ZOOMでスライドの打ち合わせをする河口講師

いろいろ悩んだハイブリッド開催

 コロナ禍では、CiRAではほぼ全ての公開イベントをオンラインで開催していましたが、2023年1月にはコロナ対策が緩和されており、Co-STEPとの共同開催を機に、初めて対面とオンラインを組み合わせたハイブリッド形式で行うことになりました。

 CiRAではオンライン配信用の機材は一通りそろっていますが、それを使ってハイブリッド形式で開催するためには予想以上の労力がかかりました。技術チェックやリハーサルを何度も繰り返し、本番当日まで、音声や照明、カメラの配置など最適な方法を探りました。

ハイブリッド形式での配信のテストをする
国際広報室メンバー

 また、ハイブリッド形式のイベントを告知してわかったことは、現地の参加希望者がなかなか集まりにくいということです。
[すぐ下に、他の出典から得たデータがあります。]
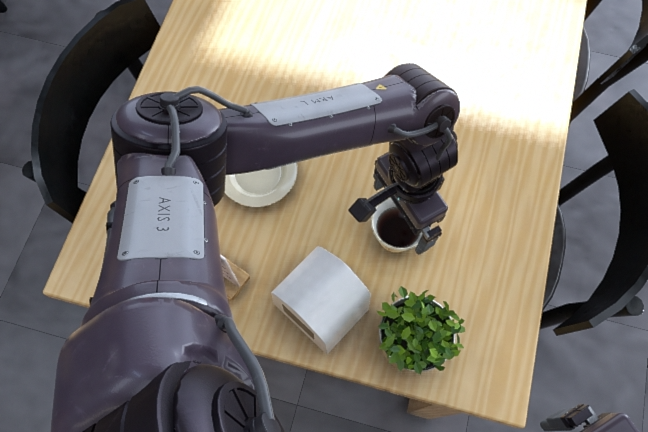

遠方の方や前後に用事がある方は、もちろんオンラインの参加が便利です。しかし、会場での参加は、直接研究者に質問ができたり、カフェの雰囲気を楽しめたりと、現地ならではの魅力があります。そこで、CiRAの会場(講堂)に来ていただく参加者を増やすために、SNSや外部機関のメーリングリスト、大学内での通知などさまざまなアプローチで告知を行ったところ、開催数日前に定員の30名近くの方に登録いただけたのです。

そして本番当日

 本番(1月28日)の前日は京都にも雪が降り、聴講者は来てくれるだろうかと心配していましたが、当日は少し雪が残りつつも、晴れの天気となりホッとしました。

 国際広報室メンバーは本番の4時間前にはCiRA研究棟に集合し、設営やオンライン配信の準備に取りかかりました。その1時間後に北海道から奥本先生が到着、そして河口先生も会場にやって来ました。

 すぐさま本番に向けた奥本先生と河口先生の打ち合わせが始まり、昼食をとりながらも続けられました。河口先生がスライドの内容を一部変更したこともあり、2人は入念にスライドをチェックし、奥本先生からの質問や確認が本番ギリギリまで繰り返されました。国際広報室メンバーもその様子を見て、本番への緊張感が増していきました。

打ち合わせをする奥本先生(左)と河口先生(右)

 午後2時になり、いよいよ奥本先生と河口先生の対話形式で進行するカフェがはじまりました。冒頭に河口先生が遺伝情報の基本的な解説を行い、その後、身近な例を挙げながら自身の計算生物学を使った研究を紹介していきました。専門的な難しい話が出た際には、奥本先生がかみ砕いて説明し、参加者が楽しみながら理解できる形で進行しました。当日のカフェの内容や様子は、下記のリンクからご覧いただけます。

 会場には25名の方が足を運んでくださり、オンライン(YouTube Live)では67名の方が視聴してくださいました。さらに、当日の事後視聴を含めると、合計で217名の方にご参加いただくことができました。

2人の話に耳を傾ける聴講者

 今回のイベントでは、準備から本番まで多くの学びがありました。今後は、この経験を活かし、「サイエンスは楽しい!」と感じていただけるサイエンスカフェを開催していくことを目指していきます。